Sir Albert was satisfied on the evidence before him that MPEC failed to take such materials as it had before it into account for had it done so it would not have made the salaries exempted from tax and thereby acted ultra vires its powers as provided for under section 69 (B) (2) of the Constitution.
“This award should be struck out.”
He said the position or status of the parliamentary caucus is a creature of party politics, consisting of members of the same political party or coalition of parties as is often the case in Solomon Islands within Parliament.
“It is supposedly separate and distinct from Parliament in terms of its roles and functions, being tied more to a political party or coalition of parties of the day.
“It is not accountable to Parliament per se and has no direct role in parliamentary business.
“No such position is catered for in the Constitution, in any other law or, Parliament and accordingly I am satisfied its inclusion by the MPEC is misconceived, without authority and also ultra vires.
The Claimants alleged that Regulation 3 is contrary to the provisions of the National Parliament Electoral Provisions Act on the grounds that a Member of Parliament does not officially take up his/her position until he/she has been declared a member under section 55 of the said Act.

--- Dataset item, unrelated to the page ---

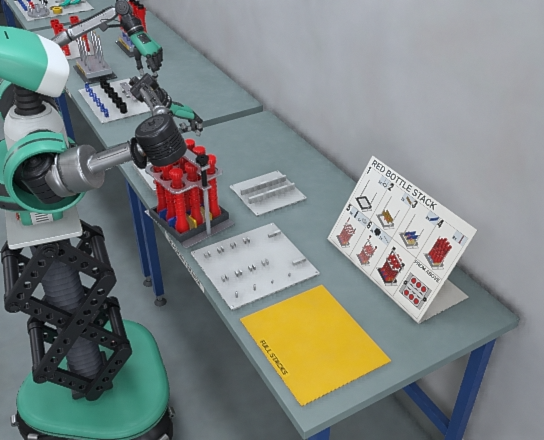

The reference to section 33 of the Act in Regulation 3 is in error of law in that section 33 deals with the giving of notice of an election.
Sir Albert said this challenge can be shortly dealt with.
“The issue as to when a Member of Parliament is deemed elected is a question of law, which has been determined under section 55 of the National Parliament (Electoral Provisions ) Act (cap. 87). It follows that for purposes of calculating the commencement of payment of salaries and entitlements, these should be made effective from that date when the results are declared by the Returning Officer under section 55.
“It could be any other date or time and in seeking to extend the commencement date to the date of election as specified in section 33 of the National Parliament (Electoral Provisions) Act, the MPEC acted outside of its powers and ultra vires as well.
“This clause should also be struck out as unconstitutional and invalid.”
Private Lawyer Andrew Radclyffe was engaged by the Claimants while PEC, the body responsible for MPs awards and entitlements, engaged Sol-law.
The Attorney General is also a defendant in the case.